BRIEF DESCRIPTION OF THE DRAWINGS
Understanding of the present invention will be facilitated by consideration
of the following detailed description of preferred embodiments of
the present invention taken in conjunction with the accompanying
drawings, in which like numerals refer to like parts, and in which:
FIG. 1 is a block diagram that illustrates the overall concept
of a Mobile Phone Hands-Free Interface of the present invention;
FIG. 2 is an electrical schematic illustrating a circuit configuration
of a Mobile Phone Hands-Free Interface according to a first embodiment
of the present invention;
FIG. 3 is an electrical schematic of a second alternate embodiment
of the interface circuit having an RDS Receiver/FM Radio and related
circuitry;
FIG. 4 is a schematic diagram of a third alternate embodiment of
the interface;
FIG. 5 is a block diagram showing an embodiment using the alternative
interface means of a cassette player accessory, and an auxiliary
audio input cable accessory;
FIG. 6 is a block diagram showing a hard-wired embodiment; and
FIG. 7 is a perspective view of a handset cradle for use in the
present invention.
DETAILED DESCRIPTION OF THE PREFERRED EMBODIMENTS
The following detailed description utilizes a number of acronyms
which are generally well known in the art. While definitions are
typically provided with the first instance of each acronym, for
convenience, Table 1 below provides a list of the acronyms and abbreviations
and their respective definitions.
TABLE 1 ______________________________________ ACRONYM DEFINITION
______________________________________ AFS Automatic Frequency Search
AFT Automatic Frequency Tuning AM Amplitude Modulation AVC Automatic
Volume Control DAF Detected Audio Frequency FM Frequency Modulation
HF High Frequency PLL Phase Locked Loop RDS Radio Data System RF
Radio Frequency ______________________________________
Referring to FIG. 1, a conventional mobile phone handset, which
is generally designated by reference numeral 1, is connected to
an accessory adapter 2 by placing it in a specially-designed cradle
50 or other support means which provides an electrical connection
between the mobile phone handset 1 and adapter 2. Details of exemplary
means for connection are shown in FIG. 7, in which is illustrated
cradle 50 comprising a substantially four-walled housing into which
the phone handset 1 (not shown) may be inserted. Cradle 50 includes
means for hanging on a fixed surface such as a car dashboard or
center console. In the example shown, keyhole 54 may be used for
hanging on a screw or peg. Cradle 50 may also be attached using,
for example, an adhesive means or hook-and-pile fastener, or may
have a clip for hanging on an existing structure on the fixed surface.

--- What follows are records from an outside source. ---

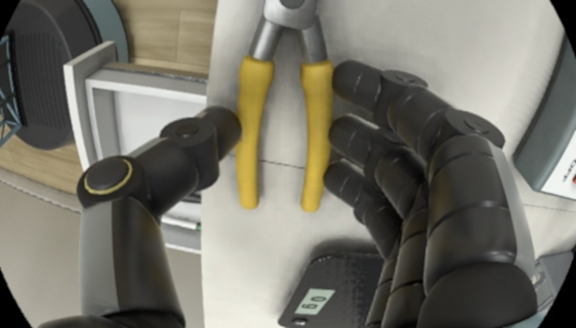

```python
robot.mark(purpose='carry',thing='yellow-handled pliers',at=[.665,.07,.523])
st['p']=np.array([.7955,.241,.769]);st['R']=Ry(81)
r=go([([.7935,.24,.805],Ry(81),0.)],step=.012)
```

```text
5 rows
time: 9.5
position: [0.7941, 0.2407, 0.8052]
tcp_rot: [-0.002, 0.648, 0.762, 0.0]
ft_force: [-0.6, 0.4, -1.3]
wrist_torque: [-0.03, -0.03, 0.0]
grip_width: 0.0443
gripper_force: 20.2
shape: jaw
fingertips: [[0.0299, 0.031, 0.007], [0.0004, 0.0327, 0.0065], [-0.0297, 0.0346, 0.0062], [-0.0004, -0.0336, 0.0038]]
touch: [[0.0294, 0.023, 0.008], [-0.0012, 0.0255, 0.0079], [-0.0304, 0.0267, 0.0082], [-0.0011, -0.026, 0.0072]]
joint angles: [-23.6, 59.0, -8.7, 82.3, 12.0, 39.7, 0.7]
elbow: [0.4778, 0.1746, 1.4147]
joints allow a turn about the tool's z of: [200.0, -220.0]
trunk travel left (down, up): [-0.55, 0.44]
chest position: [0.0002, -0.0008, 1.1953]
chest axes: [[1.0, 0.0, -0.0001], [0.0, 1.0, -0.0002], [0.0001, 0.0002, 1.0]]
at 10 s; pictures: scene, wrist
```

At the inside bottom surface 56 of cradle 50 are electrical connectors
58 which are adapted to mate with the accessory connectors of handset
1 when the handset is inserted therein. The accessory connectors
may include audio input and output means and an attachment for an
external power supply. Depending on the configuration of the handset,
positioning of the electrical connectors 58 may vary. In a preferred
embodiment, the electronic circuitry hereinafter described will
be housed within casing 57 at the lower portion of cradle 50, with
at least one connector for attachment of the input wiring from microphone
51 and other external input/output devices.

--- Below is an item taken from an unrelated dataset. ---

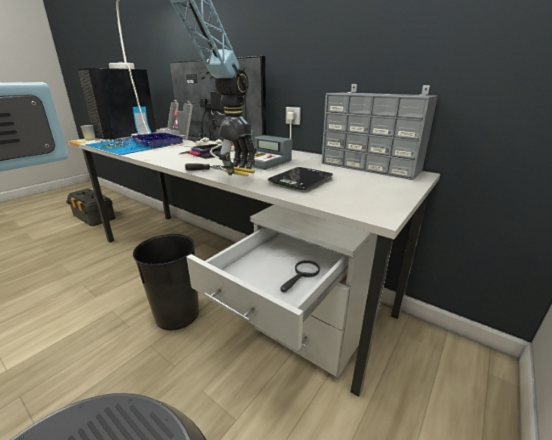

Referring again to FIG. 1, the adapter 2 receives a detected audio
frequency (DAF) signal from the mobile phone, and subsequently modulates
and transmits the signal on a low power, RF carrier. This signal
is received by an AM or FM radio 3 via the existing antenna of the
radio 4, and output through the vehicle's existing speakers 21.
The adapter 2, or alternatively the phone handset 1, provides a
connection for a high frequency (HF) microphone accessory 51 which
may be attached to a visor, steering wheel, or some other place
in a proximity to pick-up the handset user's speech.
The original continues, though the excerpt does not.